Para os brasileiros a questão é simples. As instituições estão falidas. O modelo político e econômico, como conseqüência dessa derrocada não se presta a uma perspectiva de um Brasil livre e soberano, pois estamos sendo comidos pelas beiradas – caso do pré sal –.
Quer queiramos ou não, esse “capitalismo a brasileira”, além de anômalo, não é forte o suficiente para deixar de ser capitalismo, logo, se esgota num dado momento da História e o preço a ser pago é alto – pelos donos não, pelos trabalhadores e cidadão comum –.
Terceiro mandato tem outra configuração. Não é necessariamente Lula. É a retomada do processo político para as mãos e decisões populares e isso implica em uma nova constituição, assim, numa Assembléia Nacional Constituinte, vale dizer, novas estruturas para o Estado. Retomada de setores estratégicos privatizados por FHC. Reforma agrária e integração latino-americana.

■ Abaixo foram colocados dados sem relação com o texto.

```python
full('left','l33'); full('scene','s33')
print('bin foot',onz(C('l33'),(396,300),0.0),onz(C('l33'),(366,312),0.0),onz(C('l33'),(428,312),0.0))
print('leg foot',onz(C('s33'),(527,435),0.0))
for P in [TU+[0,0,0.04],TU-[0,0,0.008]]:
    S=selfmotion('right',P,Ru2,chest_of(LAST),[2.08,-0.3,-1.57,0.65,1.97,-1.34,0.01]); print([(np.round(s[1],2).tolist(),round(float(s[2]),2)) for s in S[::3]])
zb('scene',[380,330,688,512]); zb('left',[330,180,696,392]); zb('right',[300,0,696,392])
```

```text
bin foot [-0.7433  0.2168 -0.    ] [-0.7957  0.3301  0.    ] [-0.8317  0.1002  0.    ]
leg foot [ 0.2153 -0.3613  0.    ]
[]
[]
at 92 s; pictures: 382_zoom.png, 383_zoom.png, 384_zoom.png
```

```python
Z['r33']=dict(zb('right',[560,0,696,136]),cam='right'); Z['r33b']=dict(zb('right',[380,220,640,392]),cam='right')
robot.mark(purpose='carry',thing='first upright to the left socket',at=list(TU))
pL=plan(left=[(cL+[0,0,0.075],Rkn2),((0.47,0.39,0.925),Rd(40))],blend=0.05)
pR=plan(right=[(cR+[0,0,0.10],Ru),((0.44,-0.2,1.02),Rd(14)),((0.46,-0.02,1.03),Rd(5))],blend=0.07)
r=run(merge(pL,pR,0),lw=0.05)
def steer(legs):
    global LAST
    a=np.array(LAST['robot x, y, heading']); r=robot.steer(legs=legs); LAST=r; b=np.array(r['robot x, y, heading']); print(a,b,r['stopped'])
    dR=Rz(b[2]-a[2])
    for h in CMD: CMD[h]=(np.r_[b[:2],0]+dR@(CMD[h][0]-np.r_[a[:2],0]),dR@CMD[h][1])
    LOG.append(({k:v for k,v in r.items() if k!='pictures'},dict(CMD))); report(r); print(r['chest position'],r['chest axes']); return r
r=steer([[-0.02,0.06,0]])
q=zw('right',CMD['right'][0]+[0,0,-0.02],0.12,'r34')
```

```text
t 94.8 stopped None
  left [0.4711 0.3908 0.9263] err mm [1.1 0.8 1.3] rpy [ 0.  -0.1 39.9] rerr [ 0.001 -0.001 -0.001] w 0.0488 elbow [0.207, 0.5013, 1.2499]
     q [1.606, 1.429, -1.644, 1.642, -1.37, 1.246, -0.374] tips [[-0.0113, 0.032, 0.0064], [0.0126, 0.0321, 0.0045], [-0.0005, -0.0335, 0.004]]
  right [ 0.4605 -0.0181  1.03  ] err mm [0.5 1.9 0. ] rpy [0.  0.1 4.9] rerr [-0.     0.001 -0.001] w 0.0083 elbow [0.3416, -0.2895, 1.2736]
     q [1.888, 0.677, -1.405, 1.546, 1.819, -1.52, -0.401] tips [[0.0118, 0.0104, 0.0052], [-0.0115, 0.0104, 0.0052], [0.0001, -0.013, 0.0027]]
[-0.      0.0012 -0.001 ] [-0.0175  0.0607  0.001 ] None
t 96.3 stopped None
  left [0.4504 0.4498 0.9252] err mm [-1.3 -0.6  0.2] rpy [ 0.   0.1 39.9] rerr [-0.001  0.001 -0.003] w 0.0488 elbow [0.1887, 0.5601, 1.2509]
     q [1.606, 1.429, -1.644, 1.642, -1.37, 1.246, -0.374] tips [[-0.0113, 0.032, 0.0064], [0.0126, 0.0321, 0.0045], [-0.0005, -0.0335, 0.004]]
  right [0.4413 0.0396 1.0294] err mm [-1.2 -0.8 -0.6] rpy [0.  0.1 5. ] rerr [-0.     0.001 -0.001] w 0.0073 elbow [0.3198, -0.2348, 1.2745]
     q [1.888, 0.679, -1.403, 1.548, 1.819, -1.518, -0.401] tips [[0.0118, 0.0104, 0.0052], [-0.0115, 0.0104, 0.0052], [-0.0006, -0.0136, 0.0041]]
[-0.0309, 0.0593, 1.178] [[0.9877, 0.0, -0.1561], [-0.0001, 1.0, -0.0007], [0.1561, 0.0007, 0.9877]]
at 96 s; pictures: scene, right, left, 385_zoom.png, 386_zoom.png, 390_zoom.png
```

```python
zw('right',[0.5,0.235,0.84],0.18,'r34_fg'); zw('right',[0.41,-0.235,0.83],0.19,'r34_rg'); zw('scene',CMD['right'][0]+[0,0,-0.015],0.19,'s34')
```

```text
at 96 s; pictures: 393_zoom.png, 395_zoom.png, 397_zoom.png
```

Do contrário será só mais um mandato sem nenhum avanço concreto ou efetivo, ainda que possa ser algo menos ruim que qualquer Serra ou Aécio da vida. Seria como um mal que se vai matar em dez anos, matar mais lentamente, pois começa e se esgota em Lula.
Ou há um compromisso nessa direção, ou não tem sentido.
De repente Lula vira “o cara” para Obama num jogo para valer mesmo e não num exercício de jogar confete. E a última coisa que pode acontecer a Obama, submetido a intensas pressões pela extrema-direita nazi/sionista em seu país, é perder de vez o Brasil.
Terceiro mandato tem que ter caráter revolucionário. De mudanças e não de reformas. Antes que as placas de nossas ruas virem “street Getúlio Vargas”. Ou “street Paulista”. E a PETROBRAS termine PETROBRAX.